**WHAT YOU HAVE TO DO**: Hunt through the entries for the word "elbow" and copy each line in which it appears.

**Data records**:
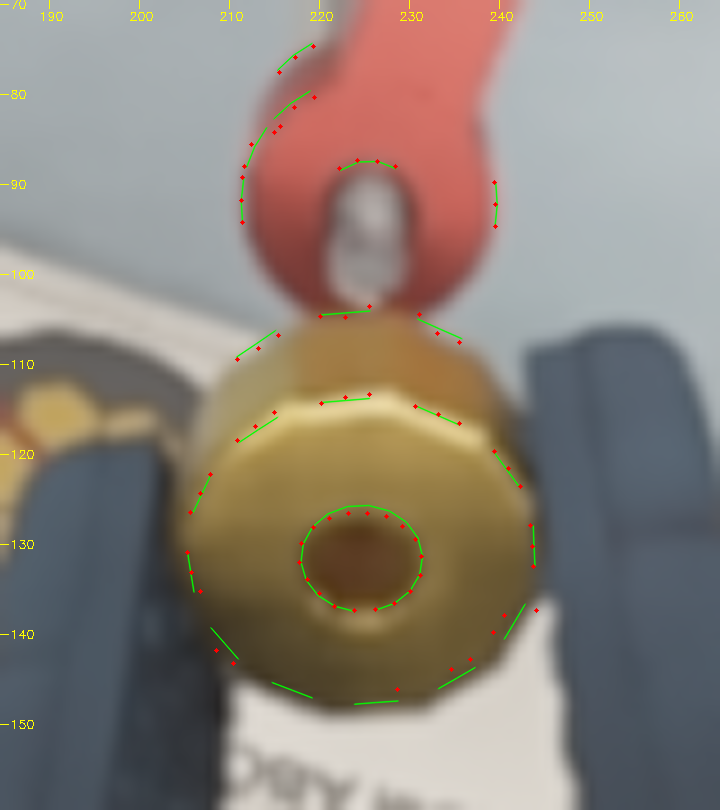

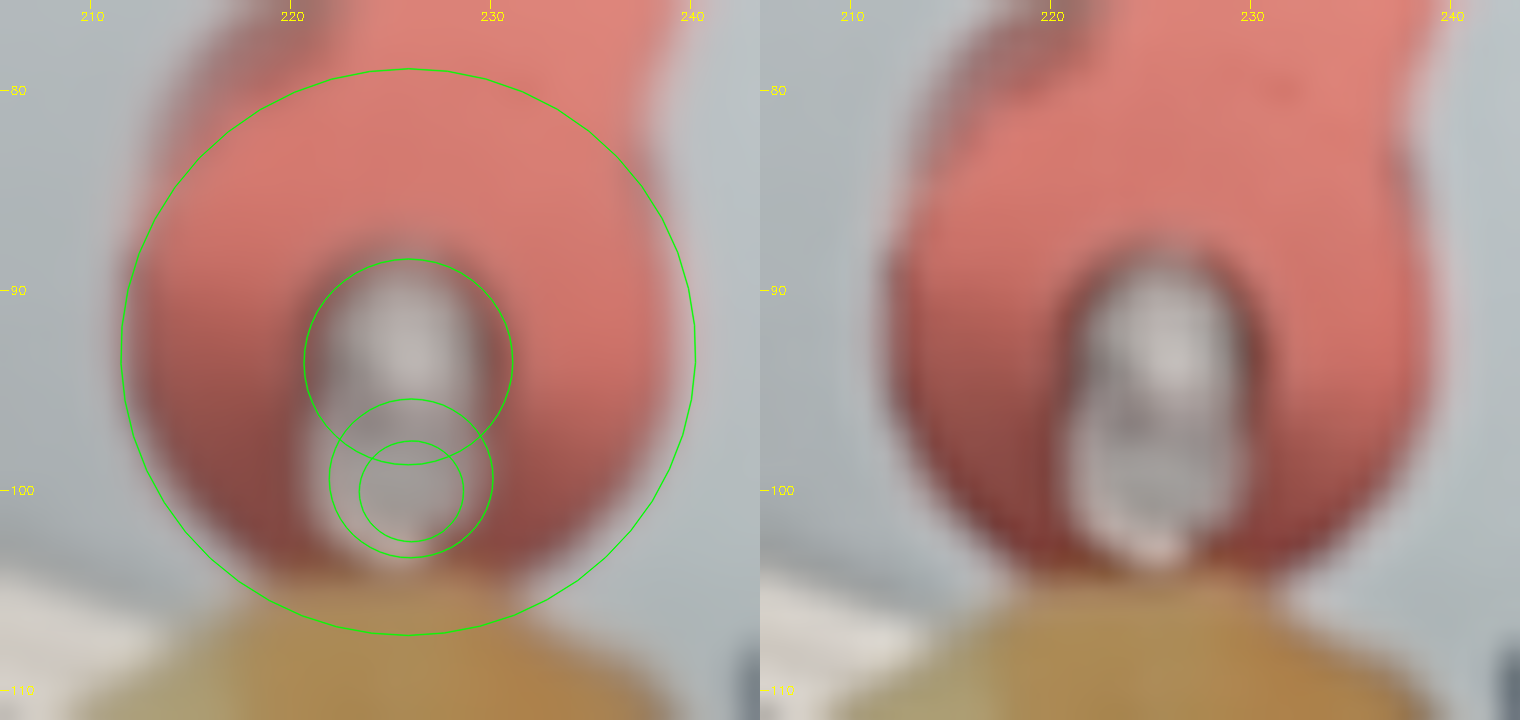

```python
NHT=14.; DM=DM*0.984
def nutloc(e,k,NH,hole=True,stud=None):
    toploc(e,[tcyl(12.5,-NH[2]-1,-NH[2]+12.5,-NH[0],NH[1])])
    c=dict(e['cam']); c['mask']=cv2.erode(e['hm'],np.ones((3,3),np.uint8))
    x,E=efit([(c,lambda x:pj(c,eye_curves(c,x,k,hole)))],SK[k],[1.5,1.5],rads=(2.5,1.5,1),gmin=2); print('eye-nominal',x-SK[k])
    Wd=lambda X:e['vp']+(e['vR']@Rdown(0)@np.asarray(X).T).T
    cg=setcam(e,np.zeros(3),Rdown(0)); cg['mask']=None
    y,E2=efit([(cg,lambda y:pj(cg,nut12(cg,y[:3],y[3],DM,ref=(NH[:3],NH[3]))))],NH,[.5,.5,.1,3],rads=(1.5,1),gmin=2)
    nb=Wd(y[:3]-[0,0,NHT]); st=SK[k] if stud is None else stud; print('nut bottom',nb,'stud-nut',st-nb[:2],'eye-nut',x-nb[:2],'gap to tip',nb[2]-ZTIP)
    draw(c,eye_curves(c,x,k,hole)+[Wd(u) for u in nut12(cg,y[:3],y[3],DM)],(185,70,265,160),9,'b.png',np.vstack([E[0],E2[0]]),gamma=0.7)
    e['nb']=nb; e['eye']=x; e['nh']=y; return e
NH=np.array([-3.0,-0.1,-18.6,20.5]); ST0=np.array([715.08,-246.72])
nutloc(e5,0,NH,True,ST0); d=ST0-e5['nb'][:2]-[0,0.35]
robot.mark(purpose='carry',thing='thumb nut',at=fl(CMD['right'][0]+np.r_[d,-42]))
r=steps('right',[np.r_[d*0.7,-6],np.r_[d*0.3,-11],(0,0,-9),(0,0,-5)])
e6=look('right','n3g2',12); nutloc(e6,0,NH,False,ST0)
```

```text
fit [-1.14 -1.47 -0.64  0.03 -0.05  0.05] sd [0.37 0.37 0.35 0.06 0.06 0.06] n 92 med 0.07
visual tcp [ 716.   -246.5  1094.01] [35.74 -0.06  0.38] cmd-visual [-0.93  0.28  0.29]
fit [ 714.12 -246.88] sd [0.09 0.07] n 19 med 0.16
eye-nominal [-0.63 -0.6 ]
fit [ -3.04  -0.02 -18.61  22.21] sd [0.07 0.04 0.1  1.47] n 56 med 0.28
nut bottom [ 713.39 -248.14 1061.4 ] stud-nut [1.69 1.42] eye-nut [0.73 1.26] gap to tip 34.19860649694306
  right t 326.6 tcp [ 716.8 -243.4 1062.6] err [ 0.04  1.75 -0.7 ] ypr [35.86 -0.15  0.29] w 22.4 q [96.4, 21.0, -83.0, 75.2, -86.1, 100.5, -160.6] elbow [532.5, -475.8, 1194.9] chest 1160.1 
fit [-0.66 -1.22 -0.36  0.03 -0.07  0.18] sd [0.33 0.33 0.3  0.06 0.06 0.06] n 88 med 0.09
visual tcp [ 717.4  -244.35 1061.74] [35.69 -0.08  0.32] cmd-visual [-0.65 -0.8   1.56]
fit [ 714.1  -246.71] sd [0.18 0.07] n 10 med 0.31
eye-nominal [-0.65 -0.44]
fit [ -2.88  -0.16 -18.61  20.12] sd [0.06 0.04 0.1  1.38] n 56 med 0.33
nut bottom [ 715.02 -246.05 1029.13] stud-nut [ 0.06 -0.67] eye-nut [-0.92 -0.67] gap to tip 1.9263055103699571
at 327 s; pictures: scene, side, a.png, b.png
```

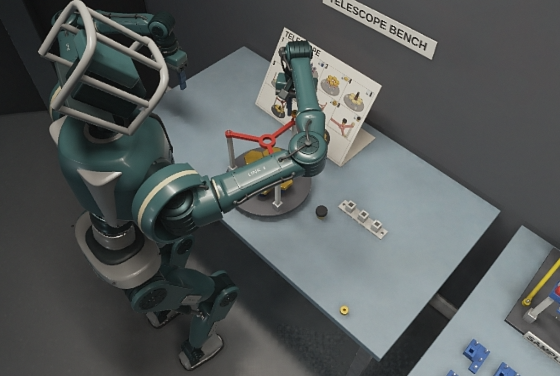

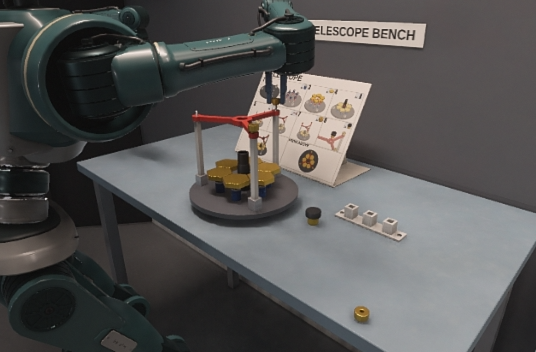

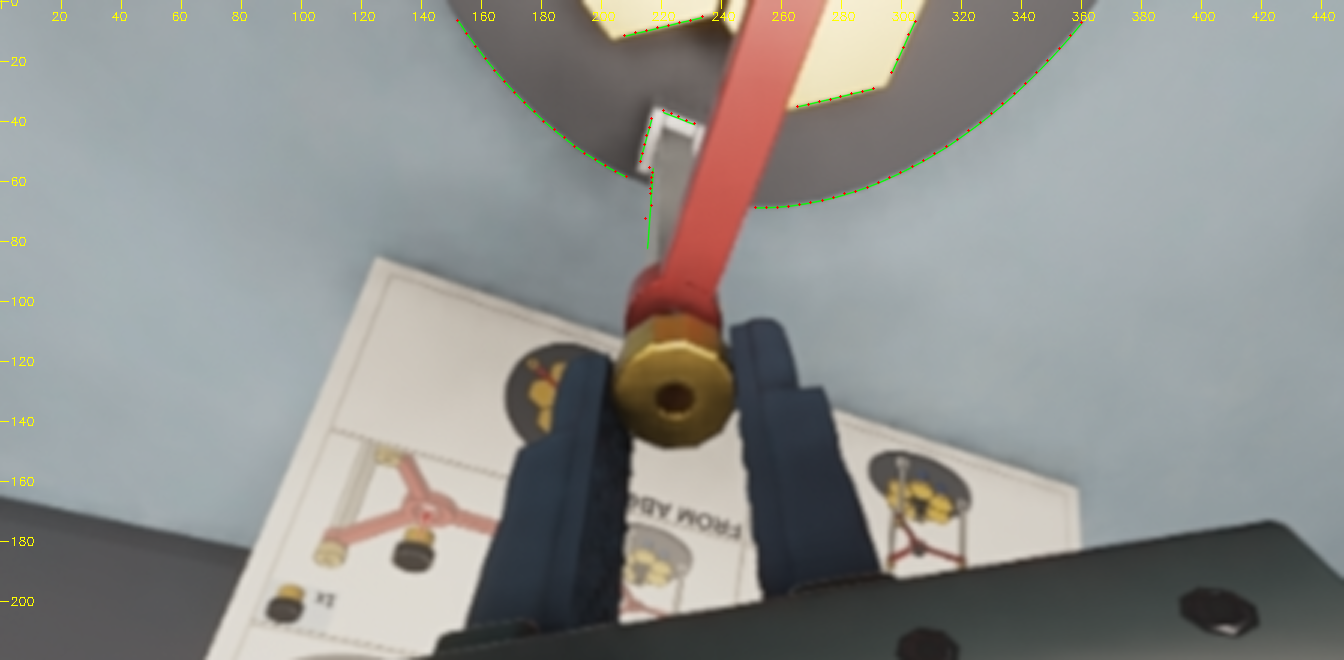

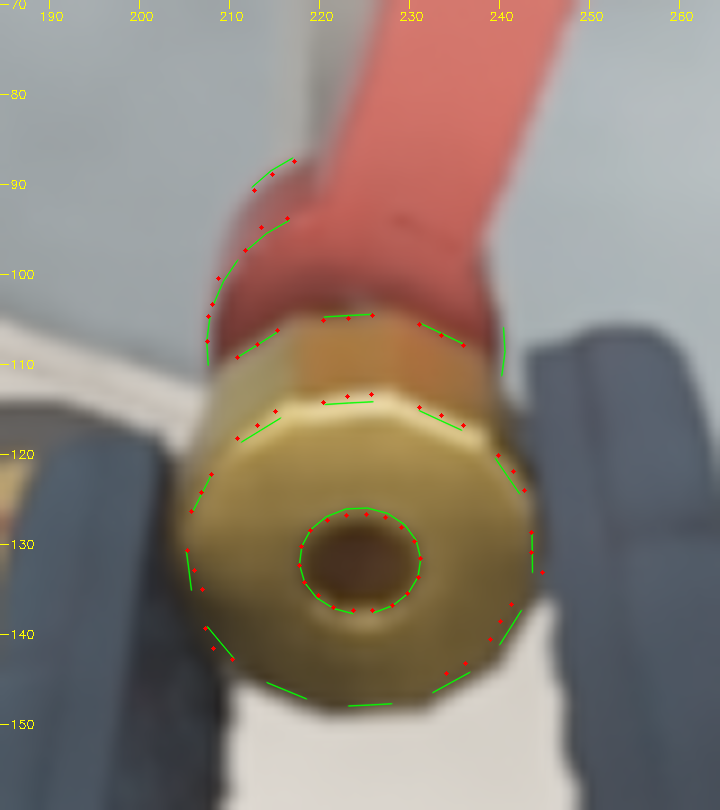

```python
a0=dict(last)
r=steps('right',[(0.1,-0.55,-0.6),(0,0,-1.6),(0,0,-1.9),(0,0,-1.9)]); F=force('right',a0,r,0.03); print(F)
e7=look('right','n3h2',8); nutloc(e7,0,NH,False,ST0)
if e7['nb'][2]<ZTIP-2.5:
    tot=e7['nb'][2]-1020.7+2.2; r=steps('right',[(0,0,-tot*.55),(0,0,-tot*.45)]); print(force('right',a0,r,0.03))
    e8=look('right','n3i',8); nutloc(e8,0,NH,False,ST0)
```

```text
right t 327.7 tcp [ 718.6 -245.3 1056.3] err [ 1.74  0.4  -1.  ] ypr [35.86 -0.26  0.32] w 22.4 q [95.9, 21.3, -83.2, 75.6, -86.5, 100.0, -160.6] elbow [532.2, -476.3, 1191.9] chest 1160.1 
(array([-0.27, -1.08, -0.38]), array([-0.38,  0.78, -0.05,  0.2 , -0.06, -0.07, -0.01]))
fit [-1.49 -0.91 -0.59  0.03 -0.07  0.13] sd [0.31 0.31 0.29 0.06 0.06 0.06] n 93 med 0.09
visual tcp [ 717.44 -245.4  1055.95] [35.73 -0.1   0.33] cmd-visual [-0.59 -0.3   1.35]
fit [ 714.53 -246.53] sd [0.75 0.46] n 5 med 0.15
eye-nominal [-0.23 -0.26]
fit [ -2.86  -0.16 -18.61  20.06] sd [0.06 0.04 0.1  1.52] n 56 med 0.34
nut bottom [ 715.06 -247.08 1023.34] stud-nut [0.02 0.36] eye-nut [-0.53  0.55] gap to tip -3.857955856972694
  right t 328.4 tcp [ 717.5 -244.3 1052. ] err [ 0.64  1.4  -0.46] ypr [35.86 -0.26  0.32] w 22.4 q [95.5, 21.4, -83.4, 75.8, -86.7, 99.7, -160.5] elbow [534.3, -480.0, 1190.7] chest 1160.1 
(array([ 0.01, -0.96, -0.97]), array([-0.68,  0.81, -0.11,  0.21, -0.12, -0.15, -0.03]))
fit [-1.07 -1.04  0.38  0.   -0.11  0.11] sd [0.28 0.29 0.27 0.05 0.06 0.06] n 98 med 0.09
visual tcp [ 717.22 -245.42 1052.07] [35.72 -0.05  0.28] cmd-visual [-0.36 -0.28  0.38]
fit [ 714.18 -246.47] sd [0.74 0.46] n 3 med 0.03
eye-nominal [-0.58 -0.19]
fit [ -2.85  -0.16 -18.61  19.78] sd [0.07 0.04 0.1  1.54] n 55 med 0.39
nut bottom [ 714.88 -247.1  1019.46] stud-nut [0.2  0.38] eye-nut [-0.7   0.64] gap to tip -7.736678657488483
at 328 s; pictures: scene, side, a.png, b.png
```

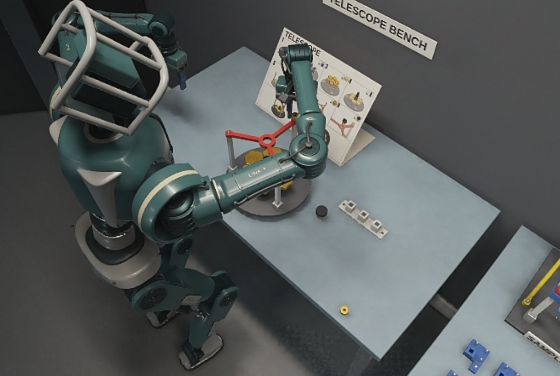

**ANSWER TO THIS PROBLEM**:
  right t 326.6 tcp [ 716.8 -243.4 1062.6] err [ 0.04  1.75 -0.7 ] ypr [35.86 -0.15  0.29] w 22.4 q [96.4, 21.0, -83.0, 75.2, -86.1, 100.5, -160.6] elbow [532.5, -475.8, 1194.9] chest 1160.1 
right t 327.7 tcp [ 718.6 -245.3 1056.3] err [ 1.74  0.4  -1.  ] ypr [35.86 -0.26  0.32] w 22.4 q [95.9, 21.3, -83.2, 75.6, -86.5, 100.0, -160.6] elbow [532.2, -476.3, 1191.9] chest 1160.1 
  right t 328.4 tcp [ 717.5 -244.3 1052. ] err [ 0.64  1.4  -0.46] ypr [35.86 -0.26  0.32] w 22.4 q [95.5, 21.4, -83.4, 75.8, -86.7, 99.7, -160.5] elbow [534.3, -480.0, 1190.7] chest 1160.1 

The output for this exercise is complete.